The captain in a commanding tone, ordered David below to stow away some things that would be rolling about. Down into the darkness, through a hatch below the level of the wild waves, he went, and as he did so, he imagined that his uncle believed the ship would founder, and that he had better be below when it went down. A heavy lurch just then rolled him over in the darkness, and he felt as if the ship would never right herself. A terrible feeling that he would be drowned like a rat, along with the rats about him, came over him; he thought of his mother, left without husband or son, to fight the battle of life alone; then there came the thought of his father in heaven, and a fear that he would not see him or be with him; and the fear brought before his mind’s vision all his sins. They seemed hopelessly many and great. Then his mother’s teaching and her many entreaties to seek the Lord, came to his help. Falling on his knees in that dark chamber, with a broken, contrite spirit, and a strange sense that, even there, God would hear him, he cried for mercy.
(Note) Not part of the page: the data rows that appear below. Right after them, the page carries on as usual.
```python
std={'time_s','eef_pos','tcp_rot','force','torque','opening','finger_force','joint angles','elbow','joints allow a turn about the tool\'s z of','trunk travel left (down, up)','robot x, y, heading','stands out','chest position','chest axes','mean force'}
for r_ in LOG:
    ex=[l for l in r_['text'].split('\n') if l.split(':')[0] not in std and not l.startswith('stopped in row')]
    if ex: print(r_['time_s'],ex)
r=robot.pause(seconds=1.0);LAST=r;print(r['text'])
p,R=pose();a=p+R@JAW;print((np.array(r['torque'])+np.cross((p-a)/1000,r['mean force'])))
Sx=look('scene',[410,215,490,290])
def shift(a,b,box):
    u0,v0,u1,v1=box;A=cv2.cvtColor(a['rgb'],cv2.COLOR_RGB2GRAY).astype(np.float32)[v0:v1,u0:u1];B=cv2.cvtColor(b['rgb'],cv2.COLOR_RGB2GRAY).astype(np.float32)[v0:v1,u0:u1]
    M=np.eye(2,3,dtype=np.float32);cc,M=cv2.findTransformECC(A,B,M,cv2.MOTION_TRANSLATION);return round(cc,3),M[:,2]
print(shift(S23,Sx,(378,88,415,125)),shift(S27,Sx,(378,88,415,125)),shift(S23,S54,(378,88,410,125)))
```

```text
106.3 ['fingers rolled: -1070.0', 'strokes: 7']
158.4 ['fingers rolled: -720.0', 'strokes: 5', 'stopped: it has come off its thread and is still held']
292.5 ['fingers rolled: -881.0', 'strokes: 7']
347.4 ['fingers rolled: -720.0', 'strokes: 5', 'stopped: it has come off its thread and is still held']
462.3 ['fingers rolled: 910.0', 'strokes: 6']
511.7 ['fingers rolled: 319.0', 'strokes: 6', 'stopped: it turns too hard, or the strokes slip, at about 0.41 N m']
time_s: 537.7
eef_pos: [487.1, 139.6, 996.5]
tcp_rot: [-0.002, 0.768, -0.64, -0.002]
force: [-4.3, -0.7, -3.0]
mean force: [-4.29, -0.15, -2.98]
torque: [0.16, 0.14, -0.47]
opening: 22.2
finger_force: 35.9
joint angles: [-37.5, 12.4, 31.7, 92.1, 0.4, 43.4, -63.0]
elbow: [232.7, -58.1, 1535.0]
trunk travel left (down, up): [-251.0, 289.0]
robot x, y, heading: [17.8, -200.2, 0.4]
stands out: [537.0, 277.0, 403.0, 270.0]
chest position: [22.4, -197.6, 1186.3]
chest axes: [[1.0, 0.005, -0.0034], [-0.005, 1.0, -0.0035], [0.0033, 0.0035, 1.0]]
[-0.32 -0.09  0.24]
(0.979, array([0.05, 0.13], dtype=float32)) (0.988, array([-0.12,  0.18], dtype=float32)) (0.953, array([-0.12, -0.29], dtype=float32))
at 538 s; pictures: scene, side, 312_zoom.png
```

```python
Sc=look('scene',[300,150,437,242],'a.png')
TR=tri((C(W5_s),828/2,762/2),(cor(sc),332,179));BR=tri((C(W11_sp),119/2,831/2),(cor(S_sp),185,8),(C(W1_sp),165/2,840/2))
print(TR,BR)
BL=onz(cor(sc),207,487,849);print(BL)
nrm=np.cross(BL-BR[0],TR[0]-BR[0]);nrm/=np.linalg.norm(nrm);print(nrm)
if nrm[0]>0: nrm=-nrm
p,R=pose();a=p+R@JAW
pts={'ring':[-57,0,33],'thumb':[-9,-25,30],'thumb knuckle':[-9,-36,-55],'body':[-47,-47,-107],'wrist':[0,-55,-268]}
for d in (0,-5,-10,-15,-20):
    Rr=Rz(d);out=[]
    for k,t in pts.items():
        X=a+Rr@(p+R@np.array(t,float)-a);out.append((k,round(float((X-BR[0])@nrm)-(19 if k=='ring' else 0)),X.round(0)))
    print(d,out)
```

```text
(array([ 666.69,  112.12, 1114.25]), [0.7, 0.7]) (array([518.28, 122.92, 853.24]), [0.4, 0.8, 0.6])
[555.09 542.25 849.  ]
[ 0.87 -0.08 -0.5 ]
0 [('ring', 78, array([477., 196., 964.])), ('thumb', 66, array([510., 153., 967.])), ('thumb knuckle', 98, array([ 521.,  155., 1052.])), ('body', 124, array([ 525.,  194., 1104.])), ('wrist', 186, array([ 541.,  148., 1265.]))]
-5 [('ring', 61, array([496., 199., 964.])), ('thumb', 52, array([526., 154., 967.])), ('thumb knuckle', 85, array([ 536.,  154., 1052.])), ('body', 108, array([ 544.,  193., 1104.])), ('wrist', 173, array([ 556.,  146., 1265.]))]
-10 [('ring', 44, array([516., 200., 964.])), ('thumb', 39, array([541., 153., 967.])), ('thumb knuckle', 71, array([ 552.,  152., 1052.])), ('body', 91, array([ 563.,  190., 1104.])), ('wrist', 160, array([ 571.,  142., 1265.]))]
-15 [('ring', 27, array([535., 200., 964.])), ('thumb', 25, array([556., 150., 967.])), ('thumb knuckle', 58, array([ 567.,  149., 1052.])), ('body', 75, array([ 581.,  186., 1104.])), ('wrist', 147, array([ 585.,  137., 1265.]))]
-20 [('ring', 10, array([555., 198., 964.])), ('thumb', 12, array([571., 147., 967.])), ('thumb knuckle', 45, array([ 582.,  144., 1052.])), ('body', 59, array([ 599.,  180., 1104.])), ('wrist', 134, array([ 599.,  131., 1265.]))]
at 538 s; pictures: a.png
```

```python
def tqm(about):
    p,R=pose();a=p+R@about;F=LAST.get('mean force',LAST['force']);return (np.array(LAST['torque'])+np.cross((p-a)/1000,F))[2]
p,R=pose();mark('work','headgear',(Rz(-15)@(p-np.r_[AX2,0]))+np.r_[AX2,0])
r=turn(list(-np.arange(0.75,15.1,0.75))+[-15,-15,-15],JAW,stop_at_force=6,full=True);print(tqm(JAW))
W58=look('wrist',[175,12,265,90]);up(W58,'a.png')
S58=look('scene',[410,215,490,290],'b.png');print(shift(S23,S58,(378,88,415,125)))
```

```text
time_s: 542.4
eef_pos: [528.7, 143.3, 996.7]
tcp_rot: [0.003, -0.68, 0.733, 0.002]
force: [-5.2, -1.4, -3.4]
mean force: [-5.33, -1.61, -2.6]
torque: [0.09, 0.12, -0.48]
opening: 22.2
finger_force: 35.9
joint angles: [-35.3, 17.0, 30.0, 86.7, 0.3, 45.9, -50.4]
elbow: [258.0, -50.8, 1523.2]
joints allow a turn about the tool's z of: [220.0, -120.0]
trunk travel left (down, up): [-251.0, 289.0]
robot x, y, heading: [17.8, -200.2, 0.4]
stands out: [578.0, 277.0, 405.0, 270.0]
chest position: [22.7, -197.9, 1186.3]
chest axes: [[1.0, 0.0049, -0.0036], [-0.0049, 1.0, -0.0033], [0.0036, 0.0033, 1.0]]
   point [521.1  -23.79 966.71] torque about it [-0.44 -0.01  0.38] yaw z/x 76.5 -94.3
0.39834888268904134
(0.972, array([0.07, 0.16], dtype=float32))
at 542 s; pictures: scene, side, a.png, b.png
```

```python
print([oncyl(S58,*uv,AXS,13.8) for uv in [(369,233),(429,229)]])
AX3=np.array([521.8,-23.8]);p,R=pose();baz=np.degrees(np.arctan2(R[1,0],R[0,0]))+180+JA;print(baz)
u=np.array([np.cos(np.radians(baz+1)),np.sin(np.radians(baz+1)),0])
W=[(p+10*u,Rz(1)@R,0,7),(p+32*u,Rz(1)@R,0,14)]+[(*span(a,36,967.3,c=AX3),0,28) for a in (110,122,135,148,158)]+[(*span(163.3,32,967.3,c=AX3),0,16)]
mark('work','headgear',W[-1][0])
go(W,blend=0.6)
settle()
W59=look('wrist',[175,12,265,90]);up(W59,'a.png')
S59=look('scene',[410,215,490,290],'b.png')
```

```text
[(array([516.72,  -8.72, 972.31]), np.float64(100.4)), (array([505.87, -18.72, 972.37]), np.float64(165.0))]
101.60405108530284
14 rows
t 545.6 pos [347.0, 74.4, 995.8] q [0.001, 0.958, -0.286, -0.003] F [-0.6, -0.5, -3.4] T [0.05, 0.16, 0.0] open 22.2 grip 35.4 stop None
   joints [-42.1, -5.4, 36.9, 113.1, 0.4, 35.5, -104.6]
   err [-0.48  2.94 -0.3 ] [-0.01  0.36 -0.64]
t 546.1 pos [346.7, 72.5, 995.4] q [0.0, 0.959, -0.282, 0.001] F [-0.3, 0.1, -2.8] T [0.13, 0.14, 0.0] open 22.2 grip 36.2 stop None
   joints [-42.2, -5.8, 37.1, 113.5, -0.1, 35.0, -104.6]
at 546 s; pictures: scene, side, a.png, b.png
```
“O God, forgive me for Christ’s sake,” was whispered amid the din of waves, and cracking, creaking timber and sails, and rolling cargo—unheard by any living soul, but heard by the Lord of glory, and speedily answered, for scarcely had the words been uttered, or rather muttered, than the dear fellow felt as if the light and joy of heaven had flooded that darkness, and it seemed that the Lord was there. His work done, he went again on deck, and felt a new boy. The flood of light was within his soul—the joy of heaven was in his own bosom, and he knew now what it was to be a saved, forgiven, redeemed soul.
The waves had not the same terror to him as he felt that God loved him, and that He had the sea in the hollow of His hand; and what if he were to be drowned? He would be in glary with the Lord Jesus Christ, who had died for him, and who had now saved him, washed him from his sins in His blood, and accepted him. The storm passed away, but the sweetness of a new life remained, and the first opportunity was taken to write home to his mother, to tell that her fondest wish was gratified, and her earnest prayers answered, for that her boy was now saved by Jesus.